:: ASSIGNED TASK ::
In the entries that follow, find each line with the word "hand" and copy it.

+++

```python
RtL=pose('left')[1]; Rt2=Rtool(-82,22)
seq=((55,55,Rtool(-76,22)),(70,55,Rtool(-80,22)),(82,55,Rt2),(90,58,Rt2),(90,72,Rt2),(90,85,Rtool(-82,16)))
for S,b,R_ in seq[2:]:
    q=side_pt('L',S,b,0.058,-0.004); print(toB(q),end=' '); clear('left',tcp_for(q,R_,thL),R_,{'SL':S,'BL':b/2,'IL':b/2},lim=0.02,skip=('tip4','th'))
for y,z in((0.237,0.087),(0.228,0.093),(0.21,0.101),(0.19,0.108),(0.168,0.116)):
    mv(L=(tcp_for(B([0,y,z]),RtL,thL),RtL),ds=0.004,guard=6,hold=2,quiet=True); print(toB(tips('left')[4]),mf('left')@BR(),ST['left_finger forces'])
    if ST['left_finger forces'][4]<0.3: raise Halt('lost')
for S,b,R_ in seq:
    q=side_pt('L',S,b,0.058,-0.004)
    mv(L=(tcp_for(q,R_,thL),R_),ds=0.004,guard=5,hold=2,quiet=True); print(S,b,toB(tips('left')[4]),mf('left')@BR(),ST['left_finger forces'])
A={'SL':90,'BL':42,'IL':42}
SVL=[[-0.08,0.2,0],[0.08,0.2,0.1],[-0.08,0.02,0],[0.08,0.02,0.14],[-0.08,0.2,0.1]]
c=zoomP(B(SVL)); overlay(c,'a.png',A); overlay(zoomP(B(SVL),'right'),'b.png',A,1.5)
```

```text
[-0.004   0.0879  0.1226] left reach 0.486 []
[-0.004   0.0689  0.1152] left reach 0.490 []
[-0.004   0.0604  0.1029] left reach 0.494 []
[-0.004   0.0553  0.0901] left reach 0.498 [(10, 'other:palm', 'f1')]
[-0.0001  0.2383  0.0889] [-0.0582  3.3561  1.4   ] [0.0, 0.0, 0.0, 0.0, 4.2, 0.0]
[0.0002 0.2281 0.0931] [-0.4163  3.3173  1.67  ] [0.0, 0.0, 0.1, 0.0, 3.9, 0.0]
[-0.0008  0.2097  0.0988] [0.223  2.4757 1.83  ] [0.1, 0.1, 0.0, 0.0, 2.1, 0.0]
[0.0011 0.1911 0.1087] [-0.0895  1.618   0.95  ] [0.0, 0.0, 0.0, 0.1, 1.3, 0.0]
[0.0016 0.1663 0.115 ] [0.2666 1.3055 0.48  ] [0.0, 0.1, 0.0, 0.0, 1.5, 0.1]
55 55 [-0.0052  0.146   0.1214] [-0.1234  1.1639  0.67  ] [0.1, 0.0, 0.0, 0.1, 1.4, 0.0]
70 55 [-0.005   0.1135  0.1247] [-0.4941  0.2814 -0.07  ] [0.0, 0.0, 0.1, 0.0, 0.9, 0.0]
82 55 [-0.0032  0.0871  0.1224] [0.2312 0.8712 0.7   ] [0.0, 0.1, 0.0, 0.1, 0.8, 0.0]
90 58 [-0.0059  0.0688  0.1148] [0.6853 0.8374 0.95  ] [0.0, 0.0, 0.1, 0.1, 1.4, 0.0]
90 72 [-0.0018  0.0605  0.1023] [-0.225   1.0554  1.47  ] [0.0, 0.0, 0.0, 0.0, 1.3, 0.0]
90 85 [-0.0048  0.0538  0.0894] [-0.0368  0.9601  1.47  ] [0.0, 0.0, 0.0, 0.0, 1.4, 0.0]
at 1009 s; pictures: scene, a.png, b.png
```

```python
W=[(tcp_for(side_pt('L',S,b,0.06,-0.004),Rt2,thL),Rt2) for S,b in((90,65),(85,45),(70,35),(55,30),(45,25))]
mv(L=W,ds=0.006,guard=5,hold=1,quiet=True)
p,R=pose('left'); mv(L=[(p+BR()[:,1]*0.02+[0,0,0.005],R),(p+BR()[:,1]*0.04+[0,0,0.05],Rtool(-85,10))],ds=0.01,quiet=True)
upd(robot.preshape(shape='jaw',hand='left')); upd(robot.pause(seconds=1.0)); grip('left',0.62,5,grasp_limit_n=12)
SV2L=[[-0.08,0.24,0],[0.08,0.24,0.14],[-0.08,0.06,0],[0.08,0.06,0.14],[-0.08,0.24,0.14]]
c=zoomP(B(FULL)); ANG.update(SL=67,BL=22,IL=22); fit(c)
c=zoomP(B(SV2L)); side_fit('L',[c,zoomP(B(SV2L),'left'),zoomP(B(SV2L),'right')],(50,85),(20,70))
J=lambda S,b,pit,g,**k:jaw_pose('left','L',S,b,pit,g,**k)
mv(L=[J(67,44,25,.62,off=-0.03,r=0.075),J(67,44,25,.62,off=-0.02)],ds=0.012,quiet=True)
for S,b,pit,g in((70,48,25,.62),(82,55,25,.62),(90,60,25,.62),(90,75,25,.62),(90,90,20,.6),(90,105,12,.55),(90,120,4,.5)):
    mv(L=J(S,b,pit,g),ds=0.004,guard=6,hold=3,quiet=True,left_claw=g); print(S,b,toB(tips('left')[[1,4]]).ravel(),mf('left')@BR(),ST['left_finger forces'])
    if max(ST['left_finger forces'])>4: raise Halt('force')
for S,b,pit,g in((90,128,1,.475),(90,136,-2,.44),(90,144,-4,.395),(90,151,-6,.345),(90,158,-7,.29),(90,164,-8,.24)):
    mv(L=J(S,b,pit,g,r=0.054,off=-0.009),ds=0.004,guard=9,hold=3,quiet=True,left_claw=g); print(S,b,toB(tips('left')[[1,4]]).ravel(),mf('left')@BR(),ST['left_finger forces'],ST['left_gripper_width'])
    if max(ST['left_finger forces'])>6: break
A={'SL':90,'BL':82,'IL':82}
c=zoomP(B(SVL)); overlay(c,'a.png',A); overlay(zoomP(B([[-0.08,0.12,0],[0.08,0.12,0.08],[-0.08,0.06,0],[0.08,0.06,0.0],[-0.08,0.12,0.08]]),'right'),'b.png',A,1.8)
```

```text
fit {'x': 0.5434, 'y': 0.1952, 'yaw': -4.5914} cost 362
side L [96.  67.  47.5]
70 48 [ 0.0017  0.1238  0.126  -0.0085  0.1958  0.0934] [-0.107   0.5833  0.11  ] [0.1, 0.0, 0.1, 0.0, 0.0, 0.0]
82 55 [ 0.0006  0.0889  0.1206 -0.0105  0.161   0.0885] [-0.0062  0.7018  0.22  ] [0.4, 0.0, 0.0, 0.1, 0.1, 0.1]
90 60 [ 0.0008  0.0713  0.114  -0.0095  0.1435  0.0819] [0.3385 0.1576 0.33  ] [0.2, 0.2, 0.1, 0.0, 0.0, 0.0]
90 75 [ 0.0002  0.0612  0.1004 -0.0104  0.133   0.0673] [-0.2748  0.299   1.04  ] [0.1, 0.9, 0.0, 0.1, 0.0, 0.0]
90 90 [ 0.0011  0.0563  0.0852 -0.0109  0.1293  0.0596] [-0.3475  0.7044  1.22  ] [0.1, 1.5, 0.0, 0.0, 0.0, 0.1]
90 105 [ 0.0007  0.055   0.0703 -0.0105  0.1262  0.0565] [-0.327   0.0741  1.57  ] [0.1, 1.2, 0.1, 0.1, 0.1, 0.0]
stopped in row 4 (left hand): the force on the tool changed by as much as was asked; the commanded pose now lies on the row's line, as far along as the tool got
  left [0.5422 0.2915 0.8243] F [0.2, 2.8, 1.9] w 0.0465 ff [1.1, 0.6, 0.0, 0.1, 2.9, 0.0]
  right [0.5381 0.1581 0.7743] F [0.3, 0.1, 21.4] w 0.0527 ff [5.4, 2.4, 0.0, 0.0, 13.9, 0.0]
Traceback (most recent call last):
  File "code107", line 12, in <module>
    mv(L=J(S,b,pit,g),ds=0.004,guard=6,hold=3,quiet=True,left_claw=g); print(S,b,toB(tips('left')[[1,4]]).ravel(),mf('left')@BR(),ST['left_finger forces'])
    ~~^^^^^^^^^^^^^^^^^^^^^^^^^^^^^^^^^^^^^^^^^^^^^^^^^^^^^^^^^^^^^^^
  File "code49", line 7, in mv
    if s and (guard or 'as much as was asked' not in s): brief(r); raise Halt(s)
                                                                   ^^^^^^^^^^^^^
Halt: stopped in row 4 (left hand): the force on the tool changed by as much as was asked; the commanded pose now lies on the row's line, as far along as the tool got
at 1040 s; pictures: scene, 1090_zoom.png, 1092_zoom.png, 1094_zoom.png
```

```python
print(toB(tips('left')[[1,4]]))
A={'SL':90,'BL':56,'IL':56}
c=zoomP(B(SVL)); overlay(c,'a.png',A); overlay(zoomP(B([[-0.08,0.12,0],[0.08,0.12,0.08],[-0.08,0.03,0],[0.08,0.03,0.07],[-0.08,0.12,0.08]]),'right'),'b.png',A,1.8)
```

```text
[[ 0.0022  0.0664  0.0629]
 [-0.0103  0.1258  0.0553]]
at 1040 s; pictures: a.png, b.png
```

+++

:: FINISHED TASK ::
upd(robot.preshape(shape='jaw',hand='left')); upd(robot.pause(seconds=1.0)); grip('left',0.62,5,grasp_limit_n=12)
stopped in row 4 (left hand): the force on the tool changed by as much as was asked; the commanded pose now lies on the row's line, as far along as the tool got
Halt: stopped in row 4 (left hand): the force on the tool changed by as much as was asked; the commanded pose now lies on the row's line, as far along as the tool got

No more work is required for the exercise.